Complete with this handy caption:
“Dark aerosols dramatically change the reflectivity of the Earth’s surface when they land on snow. Black ash covered the summit of New Zealand’s Mount Ruapehu after an eruption in 2007, but was soon covered by fresh snow. Long-term accumulation of black carbon aerosols in the Arctic and Himalaya is leading to increased melting of snow.”
Quite the cover-up! And, hell, NASA, what would they know, eh?
As ever, the argument-from-incredulity ‘blog science’ that follows is about as convincing as the sleuthing that precedes it.
>”Quite the cover-up! And, hell, NASA, what would they know, eh?”
What “cover-up!” bill?
RT is simply pointing out that”the world’s highest glacier, Khumbu” (Vidal – Mother Jones) is not Mt Ruapehu (NASA), viz.:
“It’s not the Himalayan mountains. It’s New Zealand’s tallest active volcano just hours after its latest eruption stained the summit snow with tons of volcanic ash.”
How do you infer “cover-up” from that bill? Vidal goof-up more like.
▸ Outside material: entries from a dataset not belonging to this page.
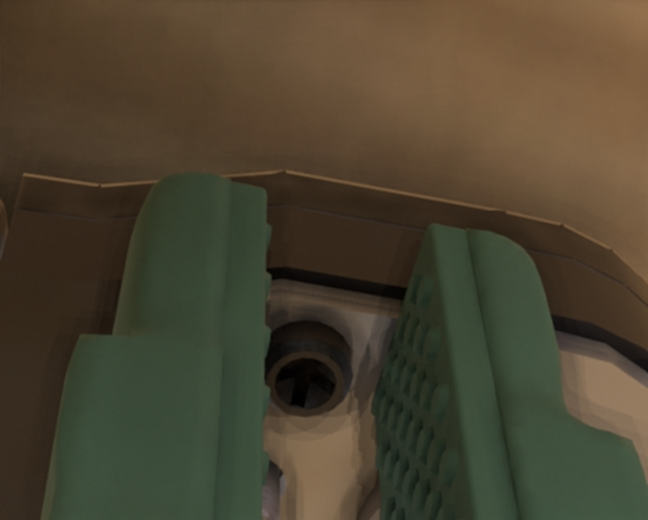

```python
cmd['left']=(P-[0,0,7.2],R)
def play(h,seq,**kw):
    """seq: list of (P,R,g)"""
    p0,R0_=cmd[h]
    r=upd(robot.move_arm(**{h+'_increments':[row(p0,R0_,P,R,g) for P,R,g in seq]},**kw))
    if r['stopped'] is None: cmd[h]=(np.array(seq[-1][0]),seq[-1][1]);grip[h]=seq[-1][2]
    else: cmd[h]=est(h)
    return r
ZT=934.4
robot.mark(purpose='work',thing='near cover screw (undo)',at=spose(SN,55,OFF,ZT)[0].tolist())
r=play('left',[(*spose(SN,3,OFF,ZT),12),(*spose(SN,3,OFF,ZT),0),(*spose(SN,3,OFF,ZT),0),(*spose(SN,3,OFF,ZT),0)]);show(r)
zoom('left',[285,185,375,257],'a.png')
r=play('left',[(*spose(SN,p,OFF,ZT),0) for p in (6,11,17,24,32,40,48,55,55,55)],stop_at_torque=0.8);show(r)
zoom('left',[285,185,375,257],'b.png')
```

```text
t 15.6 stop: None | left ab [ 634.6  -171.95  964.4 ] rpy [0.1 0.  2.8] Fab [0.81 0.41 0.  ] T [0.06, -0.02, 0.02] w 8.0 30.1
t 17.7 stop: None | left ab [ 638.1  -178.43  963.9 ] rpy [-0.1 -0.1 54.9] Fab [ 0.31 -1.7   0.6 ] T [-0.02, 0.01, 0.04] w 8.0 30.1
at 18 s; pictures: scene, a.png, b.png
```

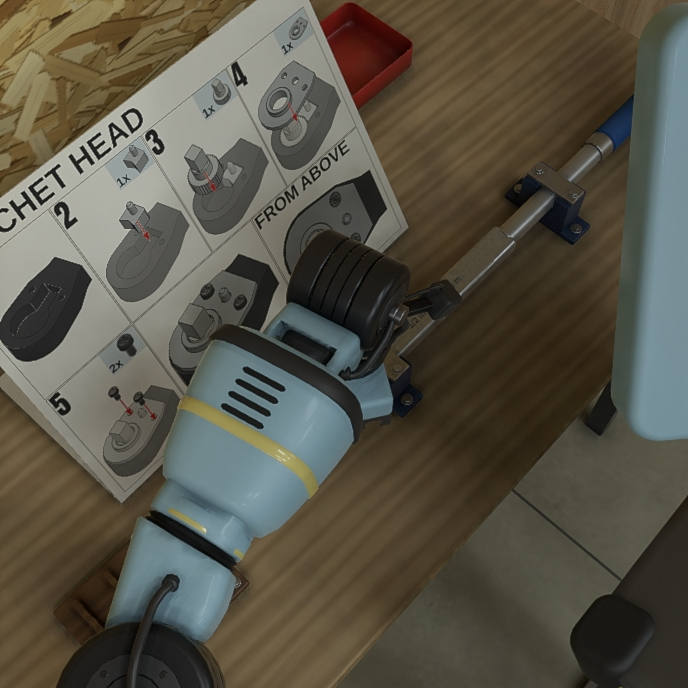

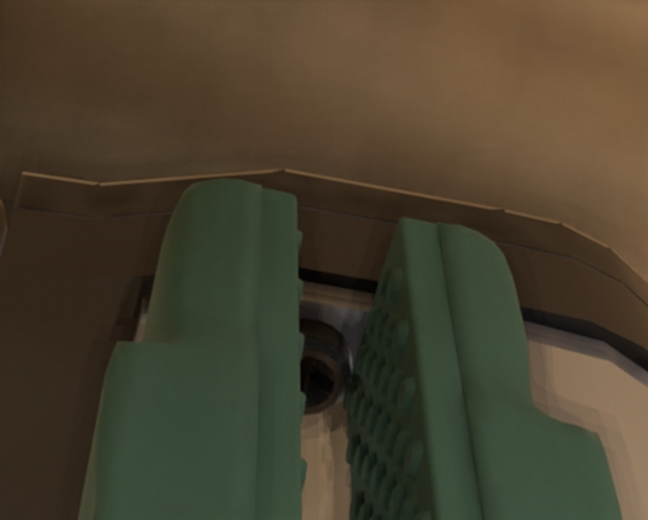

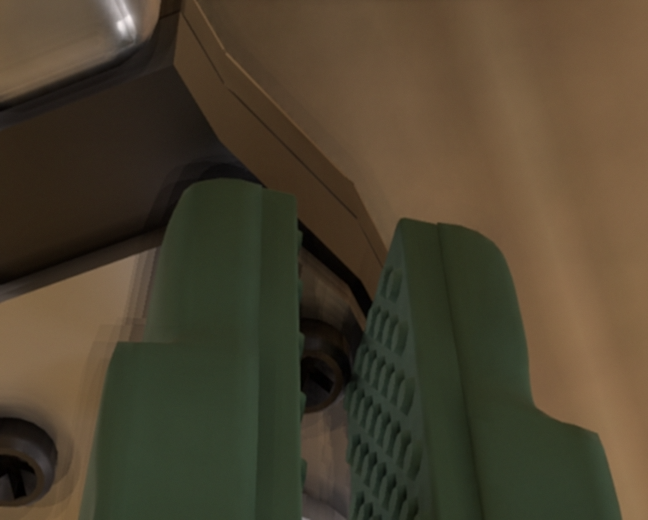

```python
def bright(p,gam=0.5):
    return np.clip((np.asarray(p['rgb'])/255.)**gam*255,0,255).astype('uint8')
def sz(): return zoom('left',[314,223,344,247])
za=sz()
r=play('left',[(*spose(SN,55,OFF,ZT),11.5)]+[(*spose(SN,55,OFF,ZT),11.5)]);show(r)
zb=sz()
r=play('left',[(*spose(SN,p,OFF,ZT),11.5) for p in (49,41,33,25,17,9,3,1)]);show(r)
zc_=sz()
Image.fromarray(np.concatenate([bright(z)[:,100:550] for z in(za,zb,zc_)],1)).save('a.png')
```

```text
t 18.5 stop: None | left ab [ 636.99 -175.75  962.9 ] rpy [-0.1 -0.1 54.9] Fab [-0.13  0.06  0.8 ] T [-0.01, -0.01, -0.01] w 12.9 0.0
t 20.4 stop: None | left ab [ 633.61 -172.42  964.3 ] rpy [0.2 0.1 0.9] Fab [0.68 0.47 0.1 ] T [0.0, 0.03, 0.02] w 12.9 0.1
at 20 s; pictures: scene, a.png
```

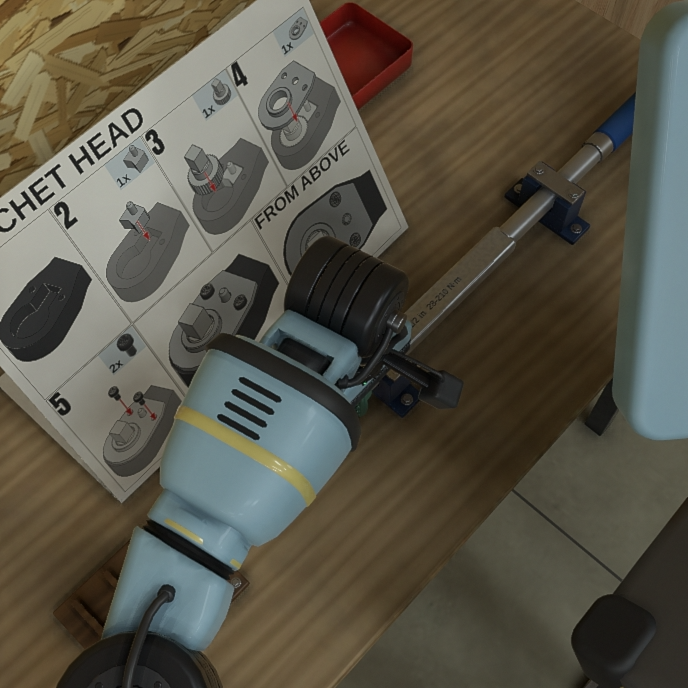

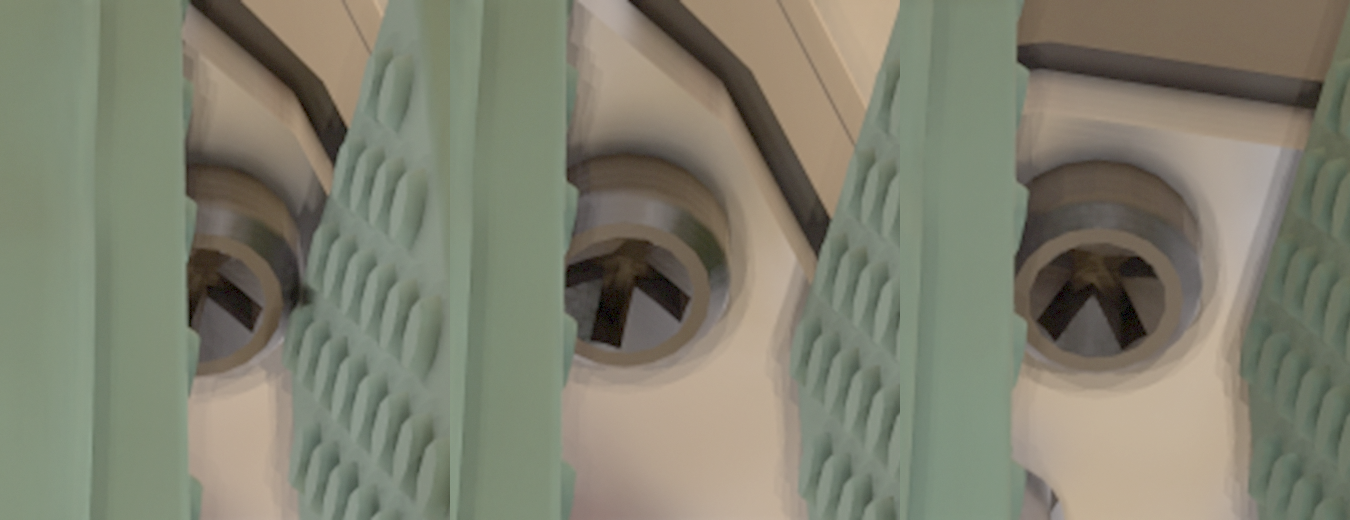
John Vidal (Mother Jones) is conflating volcanic ash with anthropogenic aerosols – not the same bill, think about it..
[Vidal] >”but [volcanic ash on Ruapehu] was soon covered by fresh snow”
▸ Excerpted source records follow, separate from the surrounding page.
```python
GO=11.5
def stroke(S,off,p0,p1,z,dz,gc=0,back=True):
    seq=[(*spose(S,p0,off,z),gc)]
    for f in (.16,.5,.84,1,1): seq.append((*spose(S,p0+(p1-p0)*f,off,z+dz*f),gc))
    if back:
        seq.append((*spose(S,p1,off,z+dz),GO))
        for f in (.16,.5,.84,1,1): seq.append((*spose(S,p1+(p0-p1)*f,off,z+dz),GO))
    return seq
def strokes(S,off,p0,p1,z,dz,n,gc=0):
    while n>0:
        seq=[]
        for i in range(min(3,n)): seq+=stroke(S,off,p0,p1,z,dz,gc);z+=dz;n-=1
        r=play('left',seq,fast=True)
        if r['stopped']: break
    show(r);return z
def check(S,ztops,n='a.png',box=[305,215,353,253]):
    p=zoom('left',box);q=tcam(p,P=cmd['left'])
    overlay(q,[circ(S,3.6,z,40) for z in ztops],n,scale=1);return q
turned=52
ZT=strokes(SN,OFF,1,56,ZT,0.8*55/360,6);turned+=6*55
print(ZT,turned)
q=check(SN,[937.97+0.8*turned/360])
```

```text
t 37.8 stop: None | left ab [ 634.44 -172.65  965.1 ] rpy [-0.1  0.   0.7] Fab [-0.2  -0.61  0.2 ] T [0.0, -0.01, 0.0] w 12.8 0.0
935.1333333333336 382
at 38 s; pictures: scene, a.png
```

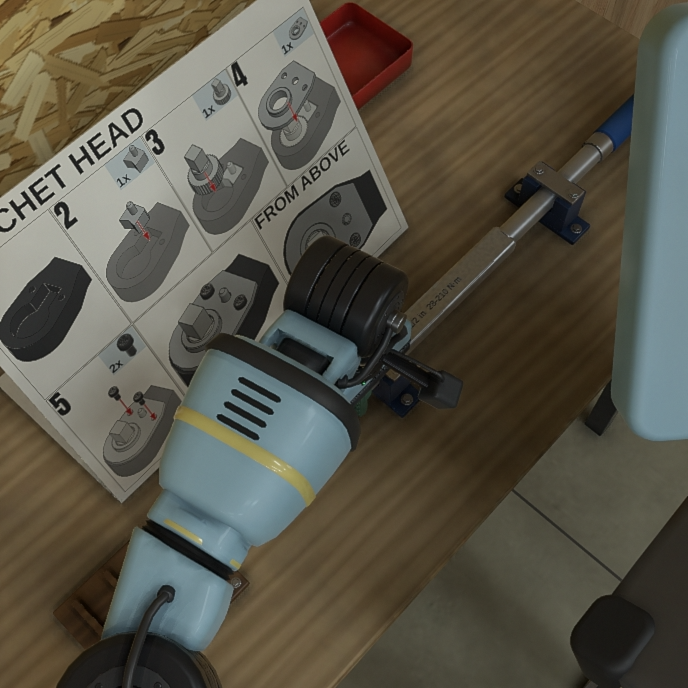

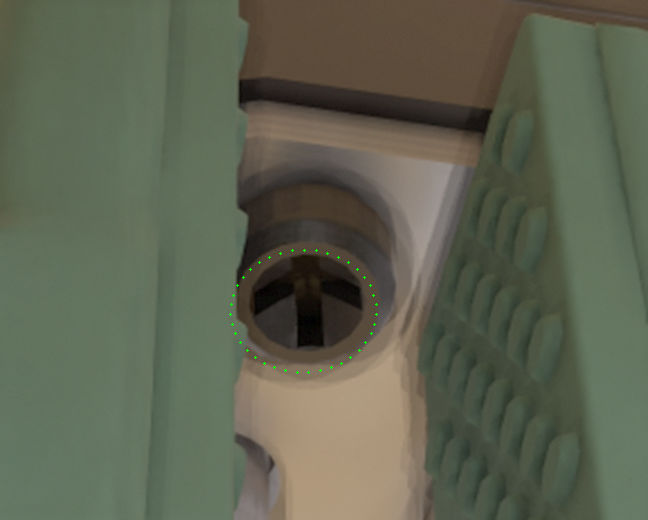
That would also apply to anthropogenic aerosols would it not? Or does fresh snow never fall on anthropogenic aerosols?
Should read:
>”John Vidal (Mother Jones) is conflating volcanic ash with anthropogenic aerosols [and so is NASA to a degree] – not the same bill, think about it”
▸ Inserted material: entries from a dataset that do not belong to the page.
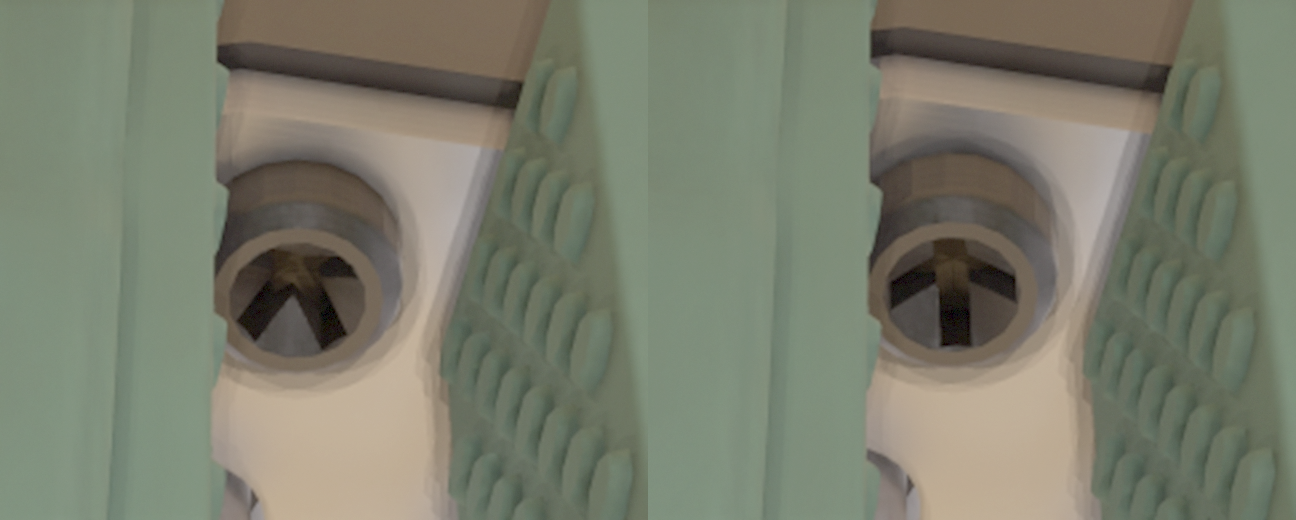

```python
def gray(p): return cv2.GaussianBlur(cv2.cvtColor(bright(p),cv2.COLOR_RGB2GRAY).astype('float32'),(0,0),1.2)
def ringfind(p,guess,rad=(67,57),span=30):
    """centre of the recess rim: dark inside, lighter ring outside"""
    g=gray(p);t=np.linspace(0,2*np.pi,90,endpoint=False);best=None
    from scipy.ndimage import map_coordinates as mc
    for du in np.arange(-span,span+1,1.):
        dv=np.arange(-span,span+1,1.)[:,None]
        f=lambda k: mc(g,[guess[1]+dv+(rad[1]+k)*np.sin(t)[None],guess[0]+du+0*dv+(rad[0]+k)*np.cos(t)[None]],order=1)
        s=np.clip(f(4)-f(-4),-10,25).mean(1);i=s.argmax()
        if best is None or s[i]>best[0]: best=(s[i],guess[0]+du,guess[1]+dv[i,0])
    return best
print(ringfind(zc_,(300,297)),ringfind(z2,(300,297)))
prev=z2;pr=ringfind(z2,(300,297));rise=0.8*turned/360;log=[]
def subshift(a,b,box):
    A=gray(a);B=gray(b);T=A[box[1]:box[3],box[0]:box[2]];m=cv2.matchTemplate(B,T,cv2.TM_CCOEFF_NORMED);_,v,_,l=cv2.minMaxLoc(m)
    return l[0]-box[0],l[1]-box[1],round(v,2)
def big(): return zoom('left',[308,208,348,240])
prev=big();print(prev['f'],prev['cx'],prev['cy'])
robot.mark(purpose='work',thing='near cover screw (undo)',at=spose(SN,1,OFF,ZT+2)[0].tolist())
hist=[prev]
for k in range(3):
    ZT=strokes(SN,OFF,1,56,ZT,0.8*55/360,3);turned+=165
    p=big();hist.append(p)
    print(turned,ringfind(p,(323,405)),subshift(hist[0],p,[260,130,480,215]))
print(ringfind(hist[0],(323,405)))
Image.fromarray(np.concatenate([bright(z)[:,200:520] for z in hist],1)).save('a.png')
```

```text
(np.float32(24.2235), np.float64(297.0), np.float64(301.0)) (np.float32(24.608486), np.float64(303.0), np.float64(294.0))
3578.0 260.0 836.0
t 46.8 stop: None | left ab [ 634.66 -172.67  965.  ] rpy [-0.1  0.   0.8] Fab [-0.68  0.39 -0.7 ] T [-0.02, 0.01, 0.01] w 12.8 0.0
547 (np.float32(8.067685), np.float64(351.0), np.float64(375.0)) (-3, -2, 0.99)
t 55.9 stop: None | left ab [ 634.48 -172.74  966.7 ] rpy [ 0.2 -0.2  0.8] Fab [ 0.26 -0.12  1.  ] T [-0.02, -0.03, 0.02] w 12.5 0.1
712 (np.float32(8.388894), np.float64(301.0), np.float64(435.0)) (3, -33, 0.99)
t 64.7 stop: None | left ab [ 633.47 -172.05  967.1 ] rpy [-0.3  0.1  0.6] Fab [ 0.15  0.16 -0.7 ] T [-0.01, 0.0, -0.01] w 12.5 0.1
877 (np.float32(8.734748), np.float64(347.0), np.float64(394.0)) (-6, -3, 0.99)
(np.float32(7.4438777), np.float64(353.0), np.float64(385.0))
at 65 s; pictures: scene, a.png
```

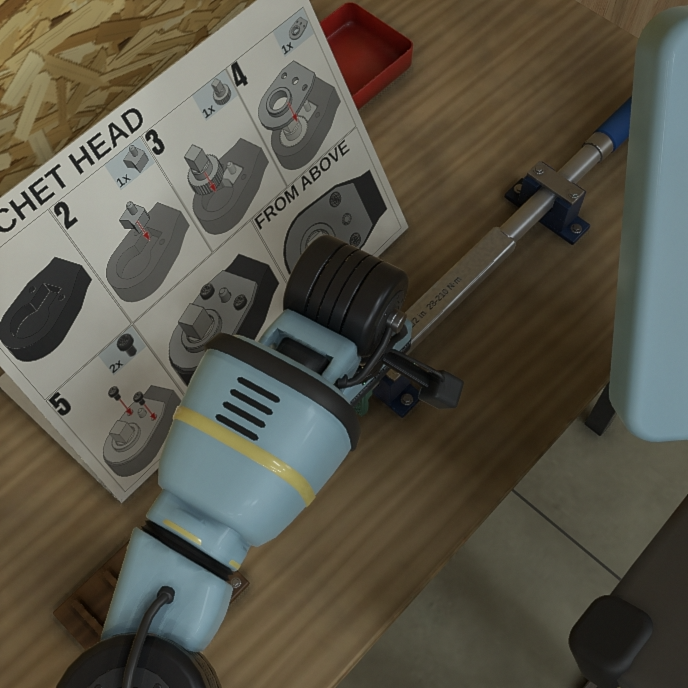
NASA refer to “Dark aerosols” in the first caption instance to describe the common type of particulates but their caption distinction is “Black ash” and “black carbon aerosols” to describe the different origins i.e. volcanic ash is not carbon:
http://en.wikipedia.org/wiki/Volcanic_ash
The body of the text is different again:
“Aerosols, particularly black carbon, can alter reflectivity by depositing a layer of dark residue on ice and other bright surfaces. In the Arctic especially, aerosols from wildfires and industrial pollution are likely hastening the melting of ice.”
http://earthobservatory.nasa.gov/Features/Aerosols/page3.php
That’s a further distinction, “wildfires and industrial pollution”. Wildfires are black carbon and natural. Industrial pollution includes carbon and particulates other than carbon, see:
‘Air Pollution Caused By Industries’
http://www.eolss.net/Sample-Chapters/C09/E4-11-02-01.pdf
Bill,
Yes, I missed that link to NASA, thanks. Still, I correctly described the way I found the source of the pic and I most certainly don’t resile from my allegation of an erroneous link between the topic of aerosols drifting thousands of miles and a volcanic ash eruption. It was deliberate and it misled readers about the scale of aerosol distribution.
RC is correct, of course: I didn’t mention a coverup. I don’t know where you got that from, friend.